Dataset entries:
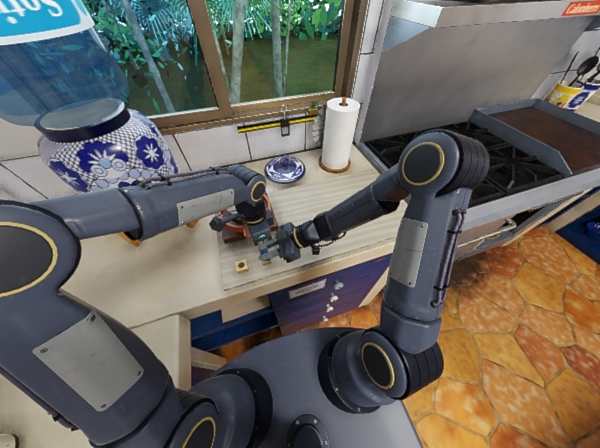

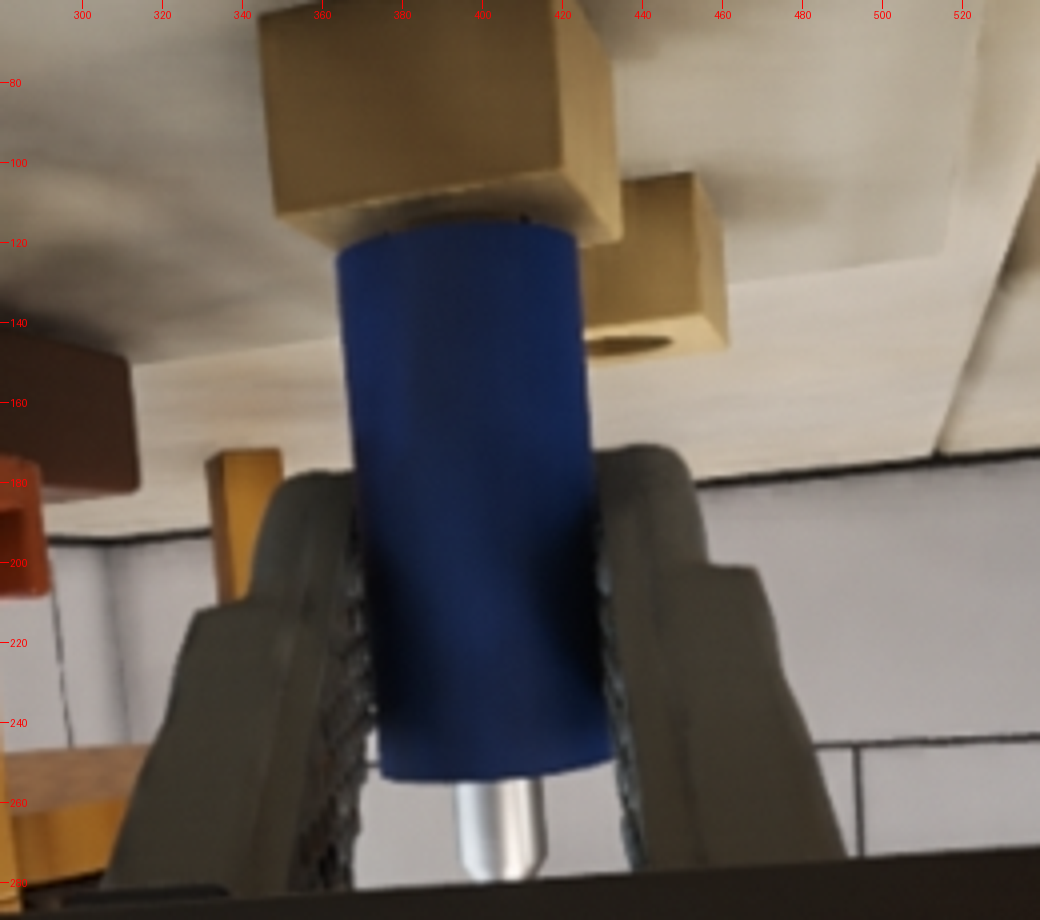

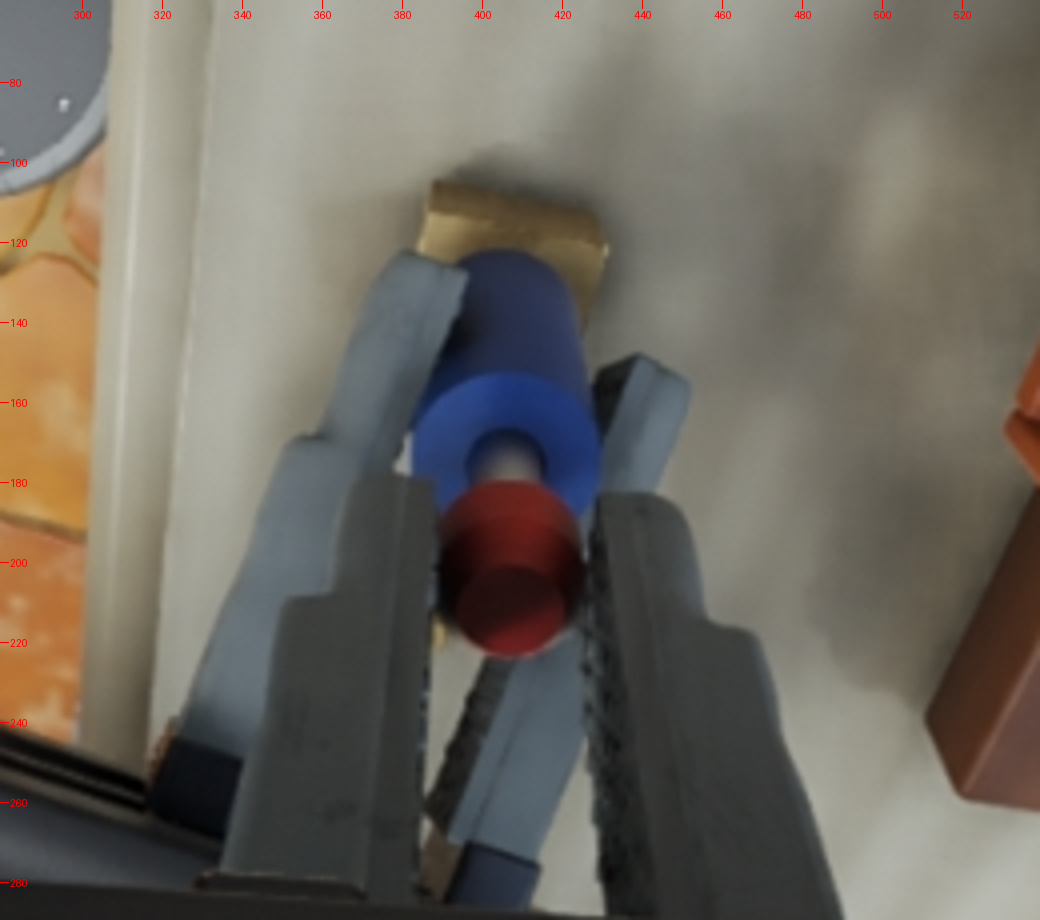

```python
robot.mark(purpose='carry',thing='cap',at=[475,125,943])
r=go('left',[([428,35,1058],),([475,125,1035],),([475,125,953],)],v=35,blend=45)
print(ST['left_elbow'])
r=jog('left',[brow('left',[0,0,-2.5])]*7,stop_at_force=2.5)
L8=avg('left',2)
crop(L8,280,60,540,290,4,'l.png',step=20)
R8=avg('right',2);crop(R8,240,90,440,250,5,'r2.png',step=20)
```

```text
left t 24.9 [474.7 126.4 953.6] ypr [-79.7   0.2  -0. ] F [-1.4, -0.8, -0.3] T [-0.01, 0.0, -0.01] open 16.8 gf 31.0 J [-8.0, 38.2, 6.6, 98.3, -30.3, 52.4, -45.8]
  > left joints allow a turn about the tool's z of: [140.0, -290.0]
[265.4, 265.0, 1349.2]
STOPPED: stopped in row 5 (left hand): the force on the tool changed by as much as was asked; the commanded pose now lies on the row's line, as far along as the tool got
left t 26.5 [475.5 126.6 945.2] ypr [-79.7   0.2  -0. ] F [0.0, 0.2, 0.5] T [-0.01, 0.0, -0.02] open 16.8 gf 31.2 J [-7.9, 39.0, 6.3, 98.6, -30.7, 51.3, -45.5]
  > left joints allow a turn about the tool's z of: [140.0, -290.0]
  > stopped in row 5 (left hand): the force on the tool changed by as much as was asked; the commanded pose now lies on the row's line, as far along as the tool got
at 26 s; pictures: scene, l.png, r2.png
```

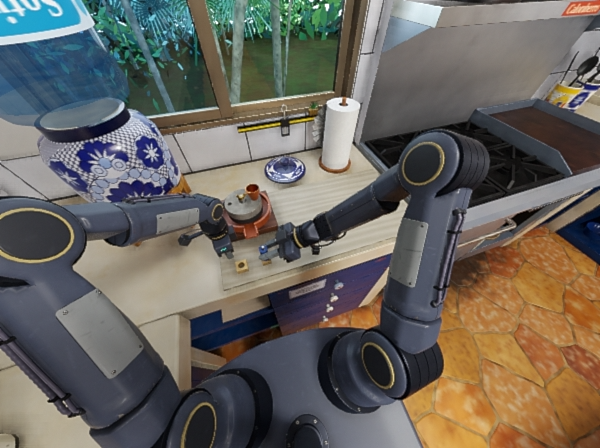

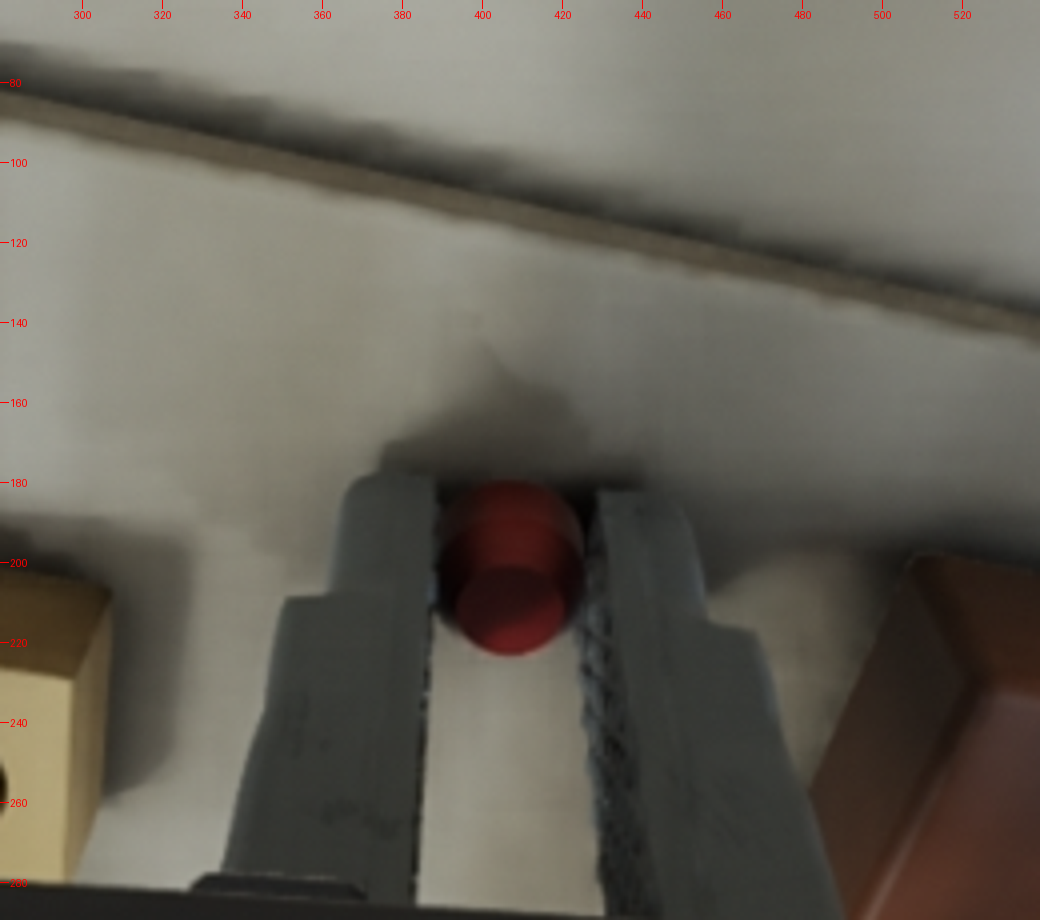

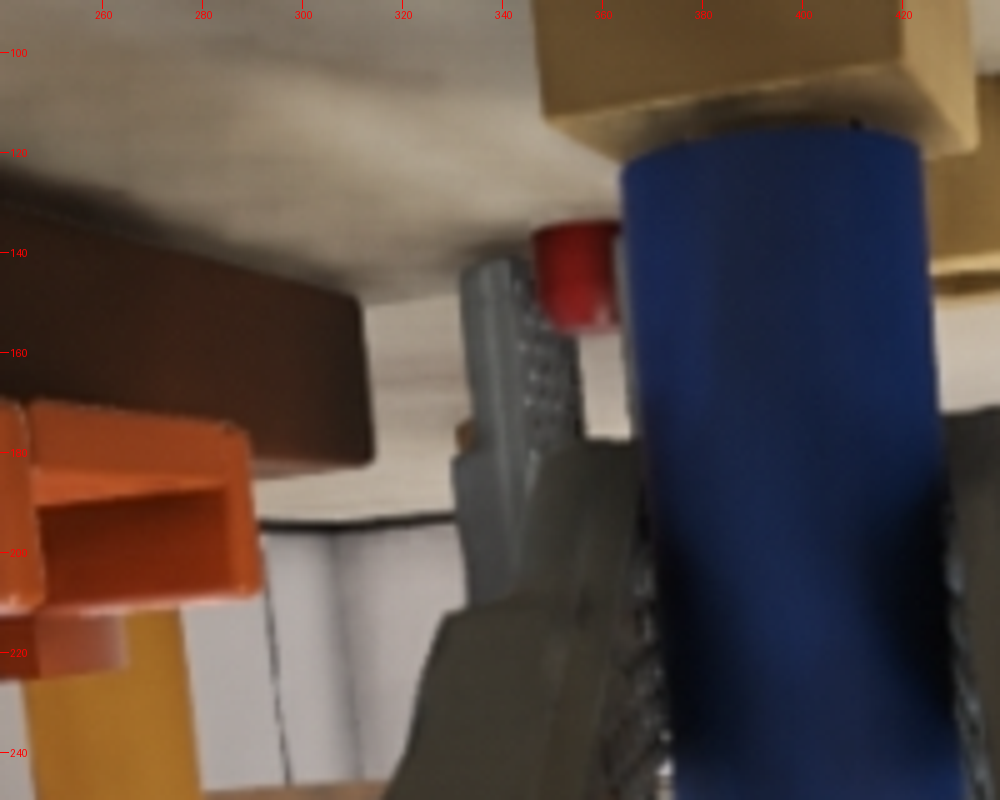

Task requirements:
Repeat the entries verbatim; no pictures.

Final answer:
```python
robot.mark(purpose='carry',thing='cap',at=[475,125,943])
r=go('left',[([428,35,1058],),([475,125,1035],),([475,125,953],)],v=35,blend=45)
print(ST['left_elbow'])
r=jog('left',[brow('left',[0,0,-2.5])]*7,stop_at_force=2.5)
L8=avg('left',2)
crop(L8,280,60,540,290,4,'l.png',step=20)
R8=avg('right',2);crop(R8,240,90,440,250,5,'r2.png',step=20)
```

```text
left t 24.9 [474.7 126.4 953.6] ypr [-79.7   0.2  -0. ] F [-1.4, -0.8, -0.3] T [-0.01, 0.0, -0.01] open 16.8 gf 31.0 J [-8.0, 38.2, 6.6, 98.3, -30.3, 52.4, -45.8]
  > left joints allow a turn about the tool's z of: [140.0, -290.0]
[265.4, 265.0, 1349.2]
STOPPED: stopped in row 5 (left hand): the force on the tool changed by as much as was asked; the commanded pose now lies on the row's line, as far along as the tool got
left t 26.5 [475.5 126.6 945.2] ypr [-79.7   0.2  -0. ] F [0.0, 0.2, 0.5] T [-0.01, 0.0, -0.02] open 16.8 gf 31.2 J [-7.9, 39.0, 6.3, 98.6, -30.7, 51.3, -45.5]
  > left joints allow a turn about the tool's z of: [140.0, -290.0]
  > stopped in row 5 (left hand): the force on the tool changed by as much as was asked; the commanded pose now lies on the row's line, as far along as the tool got
at 26 s; pictures: scene, l.png, r2.png
```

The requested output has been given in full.